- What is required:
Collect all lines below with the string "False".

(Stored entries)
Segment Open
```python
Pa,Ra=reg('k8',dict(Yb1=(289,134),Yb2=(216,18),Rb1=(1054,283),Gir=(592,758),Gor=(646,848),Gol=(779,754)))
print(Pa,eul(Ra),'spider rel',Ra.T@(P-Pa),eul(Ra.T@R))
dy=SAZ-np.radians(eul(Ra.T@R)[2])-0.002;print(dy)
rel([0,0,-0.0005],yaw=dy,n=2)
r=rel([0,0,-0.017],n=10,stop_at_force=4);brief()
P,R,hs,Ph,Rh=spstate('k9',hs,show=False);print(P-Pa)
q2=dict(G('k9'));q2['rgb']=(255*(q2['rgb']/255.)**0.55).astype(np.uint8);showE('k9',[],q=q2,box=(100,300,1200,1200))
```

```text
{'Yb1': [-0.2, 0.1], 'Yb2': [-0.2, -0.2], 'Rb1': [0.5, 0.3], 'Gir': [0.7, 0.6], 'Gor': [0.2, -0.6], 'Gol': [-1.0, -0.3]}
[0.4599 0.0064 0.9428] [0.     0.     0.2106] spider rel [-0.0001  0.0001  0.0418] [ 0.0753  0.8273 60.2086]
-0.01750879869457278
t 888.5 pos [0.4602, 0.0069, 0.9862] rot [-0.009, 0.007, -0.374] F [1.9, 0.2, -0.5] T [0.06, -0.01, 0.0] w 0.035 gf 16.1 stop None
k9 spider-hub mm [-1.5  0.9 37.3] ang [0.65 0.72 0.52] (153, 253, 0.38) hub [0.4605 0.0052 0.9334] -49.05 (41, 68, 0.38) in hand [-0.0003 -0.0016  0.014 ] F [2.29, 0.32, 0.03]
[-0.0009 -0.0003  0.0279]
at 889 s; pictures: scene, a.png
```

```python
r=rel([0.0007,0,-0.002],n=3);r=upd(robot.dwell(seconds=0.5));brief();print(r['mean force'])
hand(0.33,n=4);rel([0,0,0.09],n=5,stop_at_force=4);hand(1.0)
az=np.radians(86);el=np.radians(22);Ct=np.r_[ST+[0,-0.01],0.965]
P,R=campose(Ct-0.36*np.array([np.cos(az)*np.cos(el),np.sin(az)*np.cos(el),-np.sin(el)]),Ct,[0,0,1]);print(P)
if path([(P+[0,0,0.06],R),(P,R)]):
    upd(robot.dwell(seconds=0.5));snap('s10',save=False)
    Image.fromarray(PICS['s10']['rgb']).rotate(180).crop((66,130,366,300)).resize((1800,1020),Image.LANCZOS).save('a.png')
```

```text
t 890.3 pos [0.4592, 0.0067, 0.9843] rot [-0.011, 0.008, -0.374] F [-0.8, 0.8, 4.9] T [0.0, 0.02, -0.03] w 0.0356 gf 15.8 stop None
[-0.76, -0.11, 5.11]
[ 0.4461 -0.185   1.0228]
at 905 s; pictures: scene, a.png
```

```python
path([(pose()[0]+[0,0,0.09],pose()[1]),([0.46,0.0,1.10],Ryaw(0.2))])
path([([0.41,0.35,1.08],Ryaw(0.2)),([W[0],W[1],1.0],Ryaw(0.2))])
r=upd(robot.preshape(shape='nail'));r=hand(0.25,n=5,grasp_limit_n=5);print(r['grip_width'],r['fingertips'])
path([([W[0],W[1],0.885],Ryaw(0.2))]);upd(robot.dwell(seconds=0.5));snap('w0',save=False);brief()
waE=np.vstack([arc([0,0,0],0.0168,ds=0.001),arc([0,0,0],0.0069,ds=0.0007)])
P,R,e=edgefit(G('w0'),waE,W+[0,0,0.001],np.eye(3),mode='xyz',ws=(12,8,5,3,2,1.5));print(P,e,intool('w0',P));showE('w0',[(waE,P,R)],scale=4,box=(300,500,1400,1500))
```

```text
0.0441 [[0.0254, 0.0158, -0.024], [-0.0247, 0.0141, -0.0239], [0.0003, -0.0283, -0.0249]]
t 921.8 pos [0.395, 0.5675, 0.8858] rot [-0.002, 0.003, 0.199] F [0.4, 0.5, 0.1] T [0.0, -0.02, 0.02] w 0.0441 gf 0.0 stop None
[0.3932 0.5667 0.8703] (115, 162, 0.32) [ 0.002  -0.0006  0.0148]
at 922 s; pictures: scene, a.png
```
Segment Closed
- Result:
P,R,hs,Ph,Rh=spstate('k9',hs,show=False);print(P-Pa)
    upd(robot.dwell(seconds=0.5));snap('s10',save=False)
path([([W[0],W[1],0.885],Ryaw(0.2))]);upd(robot.dwell(seconds=0.5));snap('w0',save=False);brief()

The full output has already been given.